Washtenaw County issued a press release on Friday, Dec. 14 announcing the intent of Conan Smith, chair of the county board of commissioners, to appoint two representatives to a new 10-member regional transit authority (RTA) board. State legislation creating the RTA was passed earlier this month in a flurry of activity during the lame duck session, but has not yet been signed into law by Gov. Rick Snyder. That action is anticipated to happen next week.
The authority would cover the city of Detroit and counties of Wayne, Macomb, Oakland and Washtenaw. The governing board would consist of two appointees from each county, one appointee from Detroit, and one non-voting member appointed by the governor. The move to engage in an RTA board appointment process comes after the Ann Arbor city council voted unanimously on Dec. 10, 2012 to ask that the legislature amend the legislation to exclude Washtenaw County from the RTA. The council’s position is one that’s consistent with that of a Nov. 7, 2012 vote of the Washtenaw County board.
Applications are being sought for the two Washtenaw County positions on the RTA board. Applicants must be residents and registered electors of Washtenaw County. County employees, elected officials or employees of a public transportation provider – like the Ann Arbor Transportation Authority – are not eligible.

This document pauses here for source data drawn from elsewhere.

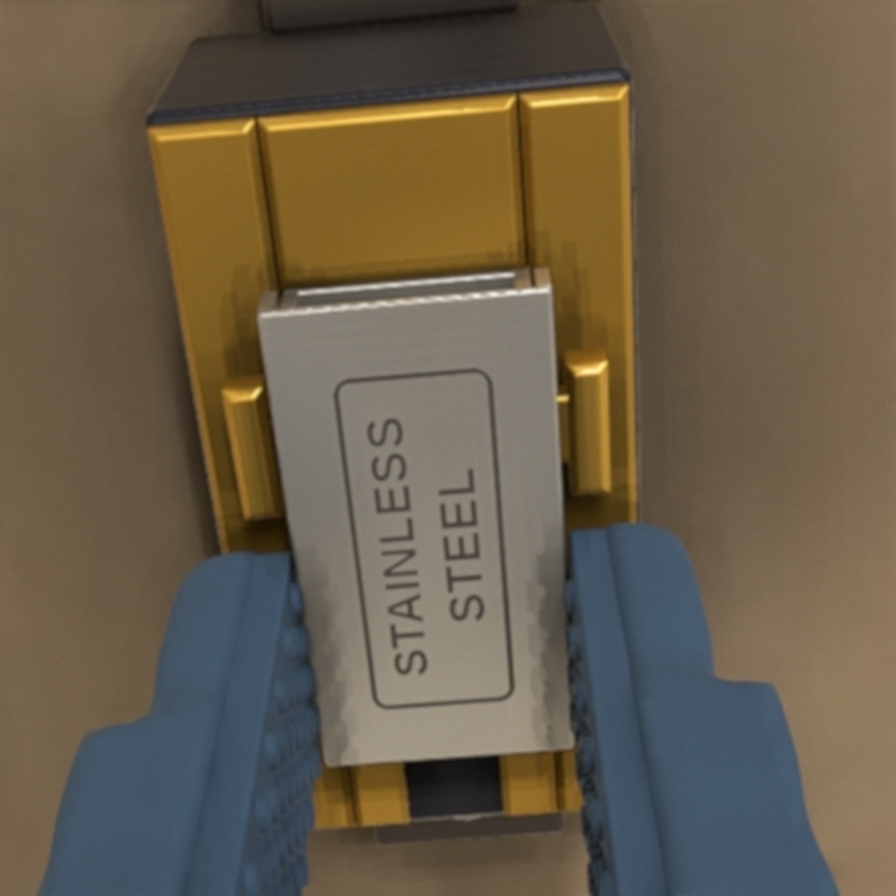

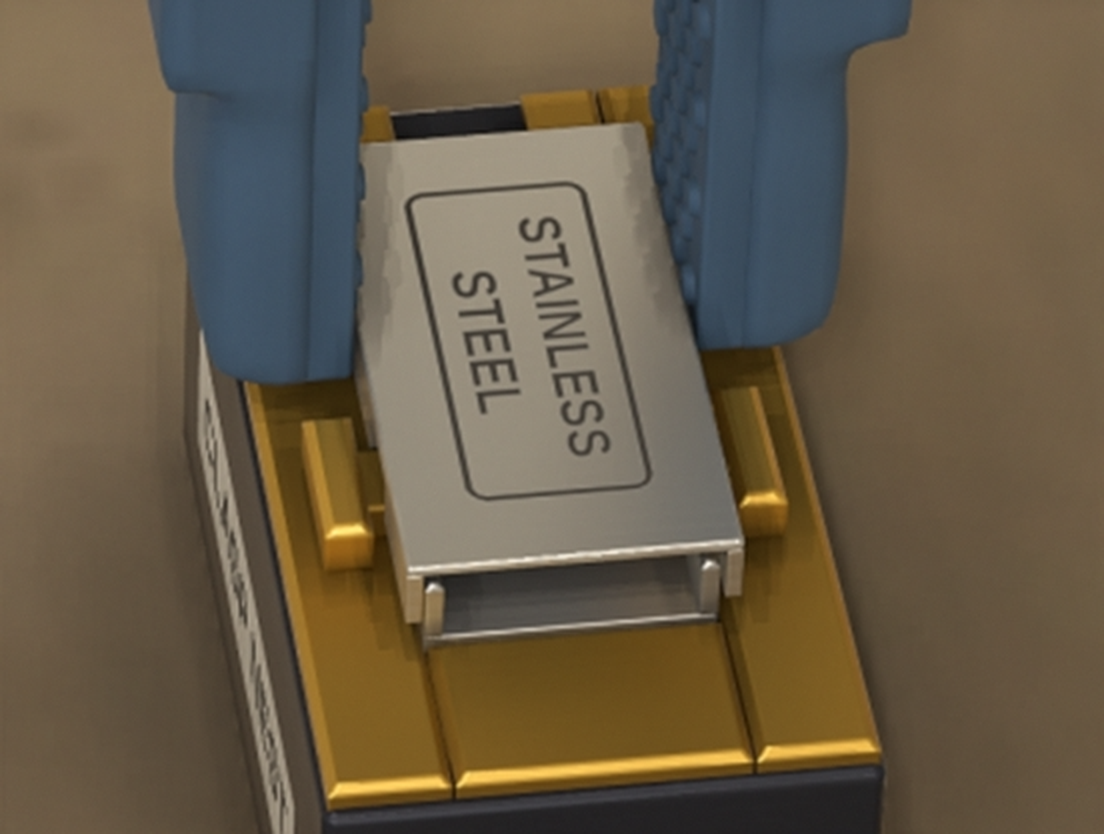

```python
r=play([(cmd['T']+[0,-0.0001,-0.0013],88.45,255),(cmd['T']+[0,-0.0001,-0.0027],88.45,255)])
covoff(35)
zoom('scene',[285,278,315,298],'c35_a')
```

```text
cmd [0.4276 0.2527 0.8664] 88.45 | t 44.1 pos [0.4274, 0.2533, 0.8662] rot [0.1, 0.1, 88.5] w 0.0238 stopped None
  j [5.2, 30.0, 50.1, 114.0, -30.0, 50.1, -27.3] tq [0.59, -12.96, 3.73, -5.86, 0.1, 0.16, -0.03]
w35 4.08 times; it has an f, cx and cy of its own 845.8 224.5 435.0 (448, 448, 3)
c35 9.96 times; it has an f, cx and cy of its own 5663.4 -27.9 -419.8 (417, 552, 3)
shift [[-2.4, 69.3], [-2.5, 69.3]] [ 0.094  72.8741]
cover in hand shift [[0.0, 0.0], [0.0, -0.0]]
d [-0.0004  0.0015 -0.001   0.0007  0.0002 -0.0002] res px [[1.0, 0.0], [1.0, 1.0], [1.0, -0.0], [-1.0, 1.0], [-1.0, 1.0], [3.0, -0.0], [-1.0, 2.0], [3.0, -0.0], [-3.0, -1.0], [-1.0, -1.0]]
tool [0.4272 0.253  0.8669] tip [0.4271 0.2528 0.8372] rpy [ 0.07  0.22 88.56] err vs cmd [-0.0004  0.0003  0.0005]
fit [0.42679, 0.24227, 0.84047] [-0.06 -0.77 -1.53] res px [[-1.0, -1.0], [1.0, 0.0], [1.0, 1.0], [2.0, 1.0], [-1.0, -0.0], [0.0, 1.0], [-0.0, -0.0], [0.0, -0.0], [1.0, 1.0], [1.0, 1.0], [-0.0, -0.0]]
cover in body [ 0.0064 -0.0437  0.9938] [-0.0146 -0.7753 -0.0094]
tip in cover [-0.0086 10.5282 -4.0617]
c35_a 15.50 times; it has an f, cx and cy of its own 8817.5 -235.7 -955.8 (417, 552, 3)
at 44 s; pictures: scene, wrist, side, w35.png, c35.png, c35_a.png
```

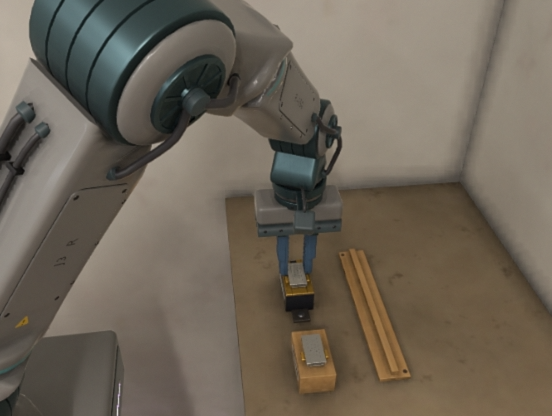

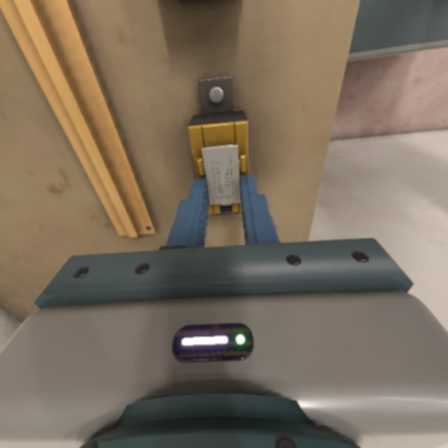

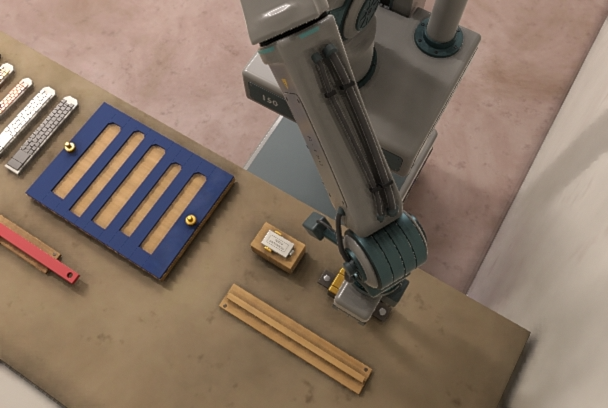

The legislation does not appear explicitly to exclude the possibility that a board member of another public transportation provider could serve on the board of the RTA. And a draft document containing the AATA’s preliminary analysis of RTA board eligibility – distributed at a Dec. 11 meeting of the AATA board’s planning and development committee – concludes that current AATA board members would be eligible to serve on the RTA board.
The issue of simultaneous service on two different transportation authority boards arose in connection with the recent incorporation of The Washtenaw Ride under Act 196 – when AATA’s expectation was that its current board members would be able to serve on the board of the newly incorporated countywide authority. The Ann Arbor city attorney’s office took a different view. Ultimately, the city of Ann Arbor followed nearly every other jurisdiction in the county in opting out of The Washtenaw Ride. [See "Positions Open: New Transit Authority Board" and "Ann Arbor Opts Out of Countywide Vehicle"]
According to the Washtenaw County press release, preference for RTA board positions will be given to applicants with “transportation/land use planning experience, work in the transit profession, or those with leadership experience within the Metropolitan Detroit region.”
In an email to The Chronicle on Dec. 14, Smith stated that there are “no shoe ins” for the appointments.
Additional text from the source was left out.